Tuesday Newsday will be featuring members of the campus community who are helping in the campus response to COVID-19 and welcomes suggestions about who else to highlight.
UC Santa Cruz senior Arcelia Gonzalez Jimenez, who hopes to be a doctor someday, was searching for ways to help with the COVID–19 pandemic.
When she saw an ad asking for students to help with testing, she jumped at the opportunity. Last summer, she joined the first cohort of students trained to help run the campus’s asymptomatic testing program.
The program provides rapid, free, and easy tests for members of the campus community who do not show any symptoms of COVID–19. The program is helping to reduce the virus’s spread in the campus community and the surroudning community.
Jimenez provides testing materials—a swab and vial to collect the sample— to students, faculty, and staff who then self-administer their tests. She talks through the process and lets them know that they will get results back in two-to-three days.
Jimenez and her co-workers help administer between 200 and 400 tests each day at Crown and Merrill colleges, one of several testing centers on campus.
Students who live on campus are required to get COVID–19 testing twice a week.
While UC Santa Cruz has announced it will continue with primarly remote instruction this academic year, the campus continues to house students on campus and run dining halls. The health center and some other campus facilities remain open for in-person services.
Jimenez said she was a little nervous at first when she took the testing job because she wondered how it would affect her five roommates. But her fears eased when she learned about all the safety protocols and precautions.
“There really is very little to worry about in those spaces if you’re careful,” she said.
Jimenez and her co-workers change into new masks when they get to work and sanitize their stations regularly. They also have Plexiglas in place separating them from those who need tests. Everyone observes social distancing, staying six feet apart.
While there have been cases of COVID–19 on campus, she has never tested positive.
Jimenez, who is from Novato, is majoring in molecular, cell and developmental biology. She plans to take a gap year or two after graduating this year so she can get more experience in clinical settings or doing lab work before eventually applying to medical school.
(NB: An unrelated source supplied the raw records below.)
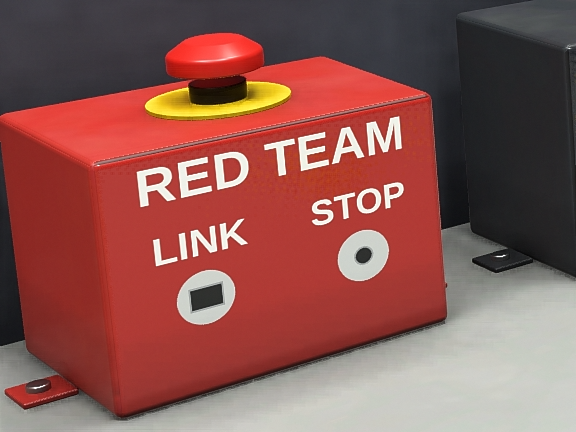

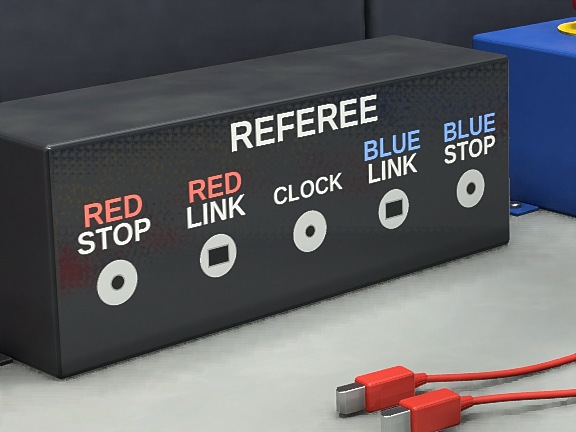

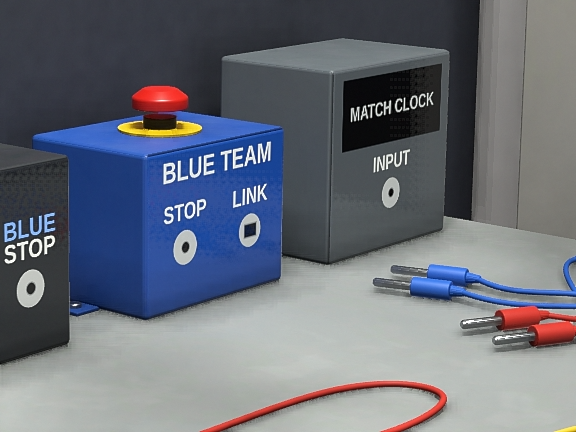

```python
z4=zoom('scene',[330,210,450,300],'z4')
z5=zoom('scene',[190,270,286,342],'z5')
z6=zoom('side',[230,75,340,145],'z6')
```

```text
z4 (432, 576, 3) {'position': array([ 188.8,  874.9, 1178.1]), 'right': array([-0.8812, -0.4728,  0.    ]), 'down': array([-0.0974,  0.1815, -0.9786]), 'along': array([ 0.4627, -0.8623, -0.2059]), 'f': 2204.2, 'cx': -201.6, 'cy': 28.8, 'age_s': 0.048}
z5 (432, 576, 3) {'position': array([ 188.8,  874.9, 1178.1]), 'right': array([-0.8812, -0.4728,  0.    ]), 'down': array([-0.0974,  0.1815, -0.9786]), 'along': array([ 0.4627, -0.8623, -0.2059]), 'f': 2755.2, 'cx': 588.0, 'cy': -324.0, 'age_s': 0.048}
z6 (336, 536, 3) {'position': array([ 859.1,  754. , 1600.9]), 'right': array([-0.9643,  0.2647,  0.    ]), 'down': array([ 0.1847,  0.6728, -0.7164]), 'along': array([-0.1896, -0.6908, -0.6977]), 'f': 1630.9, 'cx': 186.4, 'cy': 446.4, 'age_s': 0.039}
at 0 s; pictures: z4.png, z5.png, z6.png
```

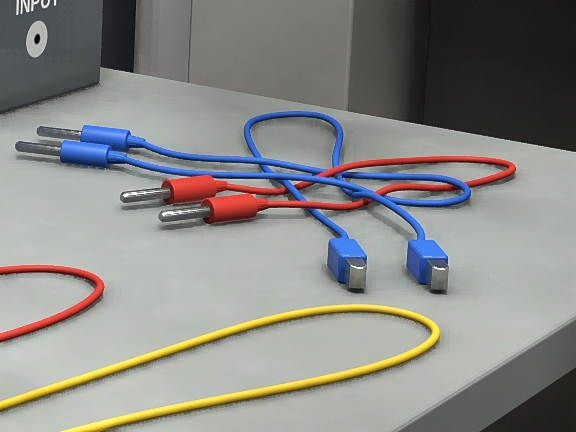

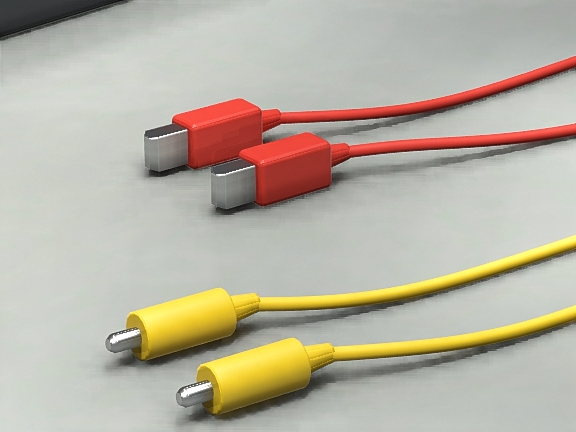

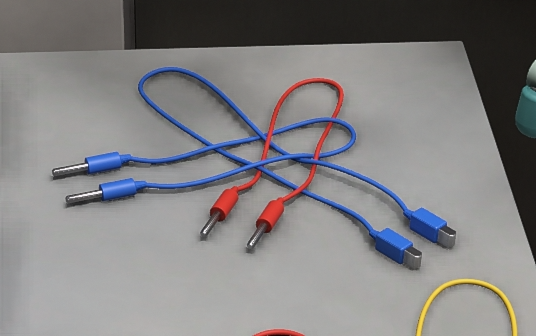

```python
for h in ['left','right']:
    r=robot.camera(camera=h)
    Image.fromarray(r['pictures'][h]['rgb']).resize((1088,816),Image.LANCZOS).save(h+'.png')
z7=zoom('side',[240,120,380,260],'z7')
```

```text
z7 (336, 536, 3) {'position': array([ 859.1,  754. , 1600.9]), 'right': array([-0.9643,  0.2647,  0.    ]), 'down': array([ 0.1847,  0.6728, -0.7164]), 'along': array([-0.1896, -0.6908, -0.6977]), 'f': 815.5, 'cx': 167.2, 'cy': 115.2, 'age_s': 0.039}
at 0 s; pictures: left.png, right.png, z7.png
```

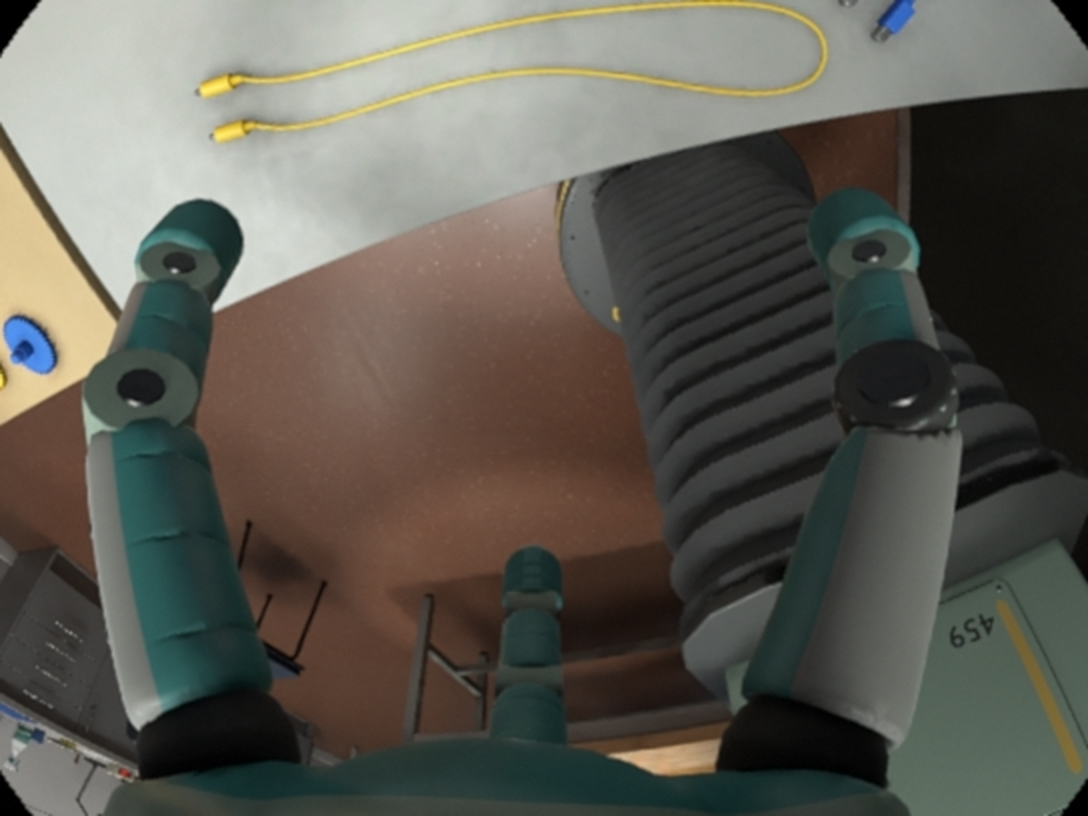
Her experience working at testing centers has made her impressed with how efficient and streamlined everything is and made her proud of those who set them up. “We’ve had people who work at other testing sites not related to UC Santa Cruz who have come in to check out our testing process,” she said. The visitors look for tips of how they can improve their own testing sites.
“That made me appreciate even more the scientists and the workers who work on campus regularly, especially the ones who took the initiative to set all of us up so people can be safe and healthy and do their work or live on campus,” Jimenez said.